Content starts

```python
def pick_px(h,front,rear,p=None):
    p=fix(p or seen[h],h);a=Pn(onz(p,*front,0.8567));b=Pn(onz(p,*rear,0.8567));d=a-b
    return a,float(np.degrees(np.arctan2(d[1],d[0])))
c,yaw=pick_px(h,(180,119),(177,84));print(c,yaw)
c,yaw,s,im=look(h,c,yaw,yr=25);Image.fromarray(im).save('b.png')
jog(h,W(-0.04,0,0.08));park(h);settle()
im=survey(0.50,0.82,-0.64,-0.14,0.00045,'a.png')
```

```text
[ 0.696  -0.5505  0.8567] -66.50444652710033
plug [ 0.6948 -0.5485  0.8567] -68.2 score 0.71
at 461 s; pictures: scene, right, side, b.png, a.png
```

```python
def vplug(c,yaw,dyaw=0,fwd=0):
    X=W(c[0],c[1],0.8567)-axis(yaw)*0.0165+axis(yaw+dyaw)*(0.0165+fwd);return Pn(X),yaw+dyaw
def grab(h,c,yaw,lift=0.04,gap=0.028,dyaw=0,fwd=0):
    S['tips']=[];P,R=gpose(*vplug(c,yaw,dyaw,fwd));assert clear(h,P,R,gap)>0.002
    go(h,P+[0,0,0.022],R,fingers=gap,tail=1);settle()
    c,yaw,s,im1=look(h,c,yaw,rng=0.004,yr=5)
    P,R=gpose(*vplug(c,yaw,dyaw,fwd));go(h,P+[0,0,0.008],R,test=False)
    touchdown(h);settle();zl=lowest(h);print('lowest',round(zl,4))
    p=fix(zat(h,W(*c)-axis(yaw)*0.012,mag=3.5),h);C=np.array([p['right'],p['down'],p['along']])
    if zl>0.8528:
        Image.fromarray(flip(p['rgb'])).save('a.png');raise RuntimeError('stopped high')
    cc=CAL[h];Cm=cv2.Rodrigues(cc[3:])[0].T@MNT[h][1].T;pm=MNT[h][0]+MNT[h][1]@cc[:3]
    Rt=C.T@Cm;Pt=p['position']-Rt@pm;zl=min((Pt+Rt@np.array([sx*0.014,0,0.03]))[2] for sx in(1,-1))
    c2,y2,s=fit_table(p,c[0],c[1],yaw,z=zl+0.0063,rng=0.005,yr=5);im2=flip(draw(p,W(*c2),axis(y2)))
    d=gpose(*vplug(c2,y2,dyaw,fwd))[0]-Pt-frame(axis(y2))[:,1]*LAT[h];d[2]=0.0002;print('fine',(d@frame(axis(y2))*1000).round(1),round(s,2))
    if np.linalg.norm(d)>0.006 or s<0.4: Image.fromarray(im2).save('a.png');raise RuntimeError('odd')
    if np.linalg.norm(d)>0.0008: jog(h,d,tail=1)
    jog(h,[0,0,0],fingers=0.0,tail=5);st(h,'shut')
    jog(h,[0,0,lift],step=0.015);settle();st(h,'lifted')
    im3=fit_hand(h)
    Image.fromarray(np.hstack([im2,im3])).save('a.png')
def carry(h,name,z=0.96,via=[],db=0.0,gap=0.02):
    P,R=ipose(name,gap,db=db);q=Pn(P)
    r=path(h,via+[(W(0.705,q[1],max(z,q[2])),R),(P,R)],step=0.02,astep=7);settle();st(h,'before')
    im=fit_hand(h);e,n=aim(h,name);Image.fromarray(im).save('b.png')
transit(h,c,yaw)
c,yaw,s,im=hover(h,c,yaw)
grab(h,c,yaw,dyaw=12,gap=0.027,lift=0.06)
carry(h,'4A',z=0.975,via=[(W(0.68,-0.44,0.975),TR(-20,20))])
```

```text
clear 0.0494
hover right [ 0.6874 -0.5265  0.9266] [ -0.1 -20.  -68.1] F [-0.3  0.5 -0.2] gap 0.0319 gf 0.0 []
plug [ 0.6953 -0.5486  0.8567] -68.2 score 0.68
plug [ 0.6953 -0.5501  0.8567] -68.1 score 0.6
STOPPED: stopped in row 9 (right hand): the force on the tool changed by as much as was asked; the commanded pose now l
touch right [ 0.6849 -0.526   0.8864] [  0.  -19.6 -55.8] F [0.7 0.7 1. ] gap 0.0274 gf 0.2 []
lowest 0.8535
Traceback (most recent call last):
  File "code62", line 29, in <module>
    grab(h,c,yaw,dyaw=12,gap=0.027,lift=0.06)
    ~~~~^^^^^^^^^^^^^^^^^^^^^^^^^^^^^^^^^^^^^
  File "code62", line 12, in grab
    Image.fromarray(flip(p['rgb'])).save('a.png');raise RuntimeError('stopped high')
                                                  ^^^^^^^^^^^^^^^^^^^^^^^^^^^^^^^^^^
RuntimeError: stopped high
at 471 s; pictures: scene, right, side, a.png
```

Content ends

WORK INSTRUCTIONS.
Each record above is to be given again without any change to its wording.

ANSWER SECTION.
```python
def pick_px(h,front,rear,p=None):
    p=fix(p or seen[h],h);a=Pn(onz(p,*front,0.8567));b=Pn(onz(p,*rear,0.8567));d=a-b
    return a,float(np.degrees(np.arctan2(d[1],d[0])))
c,yaw=pick_px(h,(180,119),(177,84));print(c,yaw)
c,yaw,s,im=look(h,c,yaw,yr=25);Image.fromarray(im).save('b.png')
jog(h,W(-0.04,0,0.08));park(h);settle()
im=survey(0.50,0.82,-0.64,-0.14,0.00045,'a.png')
```

```text
[ 0.696  -0.5505  0.8567] -66.50444652710033
plug [ 0.6948 -0.5485  0.8567] -68.2 score 0.71
at 461 s; pictures: scene, right, side, b.png, a.png
```

```python
def vplug(c,yaw,dyaw=0,fwd=0):
    X=W(c[0],c[1],0.8567)-axis(yaw)*0.0165+axis(yaw+dyaw)*(0.0165+fwd);return Pn(X),yaw+dyaw
def grab(h,c,yaw,lift=0.04,gap=0.028,dyaw=0,fwd=0):
    S['tips']=[];P,R=gpose(*vplug(c,yaw,dyaw,fwd));assert clear(h,P,R,gap)>0.002
    go(h,P+[0,0,0.022],R,fingers=gap,tail=1);settle()
    c,yaw,s,im1=look(h,c,yaw,rng=0.004,yr=5)
    P,R=gpose(*vplug(c,yaw,dyaw,fwd));go(h,P+[0,0,0.008],R,test=False)
    touchdown(h);settle();zl=lowest(h);print('lowest',round(zl,4))
    p=fix(zat(h,W(*c)-axis(yaw)*0.012,mag=3.5),h);C=np.array([p['right'],p['down'],p['along']])
    if zl>0.8528:
        Image.fromarray(flip(p['rgb'])).save('a.png');raise RuntimeError('stopped high')
    cc=CAL[h];Cm=cv2.Rodrigues(cc[3:])[0].T@MNT[h][1].T;pm=MNT[h][0]+MNT[h][1]@cc[:3]
    Rt=C.T@Cm;Pt=p['position']-Rt@pm;zl=min((Pt+Rt@np.array([sx*0.014,0,0.03]))[2] for sx in(1,-1))
    c2,y2,s=fit_table(p,c[0],c[1],yaw,z=zl+0.0063,rng=0.005,yr=5);im2=flip(draw(p,W(*c2),axis(y2)))
    d=gpose(*vplug(c2,y2,dyaw,fwd))[0]-Pt-frame(axis(y2))[:,1]*LAT[h];d[2]=0.0002;print('fine',(d@frame(axis(y2))*1000).round(1),round(s,2))
    if np.linalg.norm(d)>0.006 or s<0.4: Image.fromarray(im2).save('a.png');raise RuntimeError('odd')
    if np.linalg.norm(d)>0.0008: jog(h,d,tail=1)
    jog(h,[0,0,0],fingers=0.0,tail=5);st(h,'shut')
    jog(h,[0,0,lift],step=0.015);settle();st(h,'lifted')
    im3=fit_hand(h)
    Image.fromarray(np.hstack([im2,im3])).save('a.png')
def carry(h,name,z=0.96,via=[],db=0.0,gap=0.02):
    P,R=ipose(name,gap,db=db);q=Pn(P)
    r=path(h,via+[(W(0.705,q[1],max(z,q[2])),R),(P,R)],step=0.02,astep=7);settle();st(h,'before')
    im=fit_hand(h);e,n=aim(h,name);Image.fromarray(im).save('b.png')
transit(h,c,yaw)
c,yaw,s,im=hover(h,c,yaw)
grab(h,c,yaw,dyaw=12,gap=0.027,lift=0.06)
carry(h,'4A',z=0.975,via=[(W(0.68,-0.44,0.975),TR(-20,20))])
```

```text
clear 0.0494
hover right [ 0.6874 -0.5265  0.9266] [ -0.1 -20.  -68.1] F [-0.3  0.5 -0.2] gap 0.0319 gf 0.0 []
plug [ 0.6953 -0.5486  0.8567] -68.2 score 0.68
plug [ 0.6953 -0.5501  0.8567] -68.1 score 0.6
STOPPED: stopped in row 9 (right hand): the force on the tool changed by as much as was asked; the commanded pose now l
touch right [ 0.6849 -0.526   0.8864] [  0.  -19.6 -55.8] F [0.7 0.7 1. ] gap 0.0274 gf 0.2 []
lowest 0.8535
Traceback (most recent call last):
  File "code62", line 29, in <module>
    grab(h,c,yaw,dyaw=12,gap=0.027,lift=0.06)
    ~~~~^^^^^^^^^^^^^^^^^^^^^^^^^^^^^^^^^^^^^
  File "code62", line 12, in grab
    Image.fromarray(flip(p['rgb'])).save('a.png');raise RuntimeError('stopped high')
                                                  ^^^^^^^^^^^^^^^^^^^^^^^^^^^^^^^^^^
RuntimeError: stopped high
at 471 s; pictures: scene, right, side, a.png
```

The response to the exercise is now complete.